A provincial achievement test (PAT) leak has been circulating on social media, but it likely won't affect whether some school divisions use the test results, according to one Alberta school board. 

Cathy Giesbrecht, the assistant superintendent of learning services for Greater St. Albert Catholic Schools (GSACRD), said Friday a student leak is unlikely, and that the breach won't impact the district's use of most PAT results.

“We have no reason to believe that any of our students created any of these posts. But we know that they've been fairly widely circulated. We have reason to believe that our students have seen them,” she said.

On June 24, the province confirmed with The Gazette it is investigating the circulation on social media of some alleged answers for the PAT.

Alberta students have been using TikTok to share Scantron (a type of standardized testing methodology) answers for the PAT, the province confirmed.

Katherine Stavropoulos, press secretary for the education minister, said in an email the ministry was aware the Grade 9 Math (Part A) had been impacted.

“The department is aware of other photos circulating online [such as English] and that these potential breaches will also be investigated,” said Stavropoulos.

The education ministry advised school authorities of the incident on June 18 and asked that schools reinforce requirements related to provincial achievement test administration security, she said.

Stavropoulos said the ministry reminded school authorities to exercise due diligence in supervising the remaining PATs.
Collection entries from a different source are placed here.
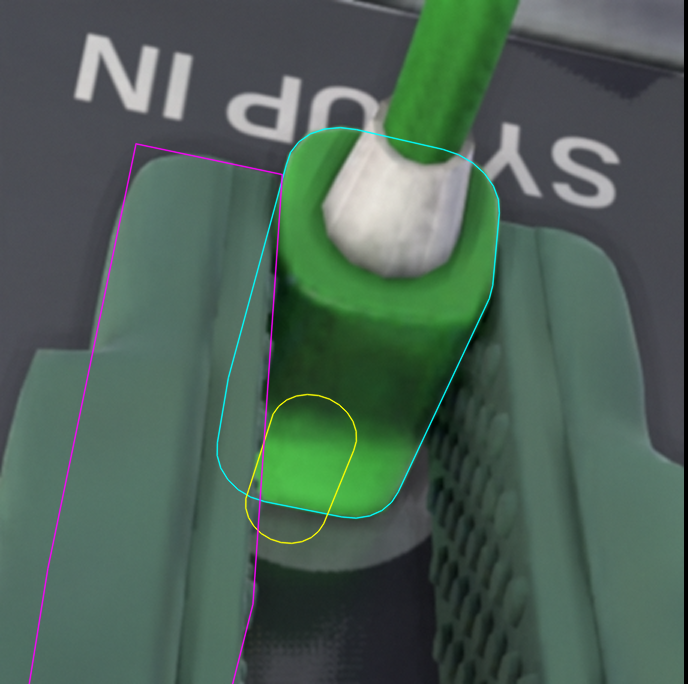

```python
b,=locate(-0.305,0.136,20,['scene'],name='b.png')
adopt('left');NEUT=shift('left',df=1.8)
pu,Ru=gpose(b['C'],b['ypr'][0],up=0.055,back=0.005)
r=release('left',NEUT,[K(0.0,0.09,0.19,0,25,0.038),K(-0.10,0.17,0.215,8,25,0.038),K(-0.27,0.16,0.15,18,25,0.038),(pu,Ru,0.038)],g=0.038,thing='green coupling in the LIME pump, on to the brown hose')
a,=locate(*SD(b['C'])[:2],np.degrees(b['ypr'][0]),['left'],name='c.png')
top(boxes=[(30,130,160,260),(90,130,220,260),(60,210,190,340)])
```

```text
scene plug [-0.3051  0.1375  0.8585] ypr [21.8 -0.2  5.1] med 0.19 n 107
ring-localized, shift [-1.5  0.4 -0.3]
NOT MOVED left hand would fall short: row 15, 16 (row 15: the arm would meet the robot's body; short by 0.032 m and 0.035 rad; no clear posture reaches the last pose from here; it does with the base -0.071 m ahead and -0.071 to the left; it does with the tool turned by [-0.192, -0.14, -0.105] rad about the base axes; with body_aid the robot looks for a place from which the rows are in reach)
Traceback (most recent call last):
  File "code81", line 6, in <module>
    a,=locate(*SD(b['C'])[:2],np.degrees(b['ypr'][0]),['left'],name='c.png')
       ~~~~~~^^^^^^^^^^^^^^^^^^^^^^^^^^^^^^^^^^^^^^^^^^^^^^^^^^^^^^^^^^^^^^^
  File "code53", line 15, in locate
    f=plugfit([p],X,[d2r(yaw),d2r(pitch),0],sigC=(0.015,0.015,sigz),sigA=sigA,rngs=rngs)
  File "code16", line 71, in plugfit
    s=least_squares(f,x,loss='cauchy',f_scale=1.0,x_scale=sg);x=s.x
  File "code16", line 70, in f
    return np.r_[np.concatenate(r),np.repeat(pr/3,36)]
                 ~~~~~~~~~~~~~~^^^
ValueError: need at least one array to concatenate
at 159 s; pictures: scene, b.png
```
Students wrote the final PAT on June 24.

“As the investigation is ongoing, the department will not release more information on the potential breach at this time,” she said.

Giesbrecht said since GSACRD has been aware of the leak, exam supervisors have been additionally vigilant.

GSACRD intends to use the tests as final assessment for students despite the breach.

“If [principals and exam supervisors] feel that the tests were valid, they will absolutely count them as they would normally do. If they noticed any irregularities, they would inform me and handle them, you know, depending on what the breach would have been,” she said.

Although school boards are not obligated to use PAT exams as final tests, Giesbrecht, said they do at GSACRD.

“We do because otherwise the students would have other ones … you need to have a final assessment,” she said.

Alberta Education also uses the assessments to provide data to school divisions.

“I guess it remains to be seen if they feel that it was how it impacted their data,” said Giesbrecht.

According to the province, PATs are administered annually to all Alberta students in Grades 6 and 9.

They are standardized tests made to reflect the knowledge Alberta students are expected to achieve, regardless of school of choice or location. 

The province said PATs are only one of many ways to evaluate student learning and are not meant to replace day-to-day teacher observations and classroom assessment. 

Giesbrecht said she isn’t concerned about Grade 12 diploma exams.

“Diploma exams have a different level of security in that they are all administered at the same time on the same days, province wide. There's no potential for that kind of breach,” she said.

Whether the province will increase the level of security for PATs to mimic the process for diploma exams remains to be seen.

Giesbrecht said that decision is not a divisional decision but a provincial one. She is confident the province will review the breach and make the necessary changes.

What was shared on social media and whether or not the posts are valid is yet to be determined.

“The tests themselves were not shared. It was a list of answers, whether those answers are correct or not,” said Giesbrecht.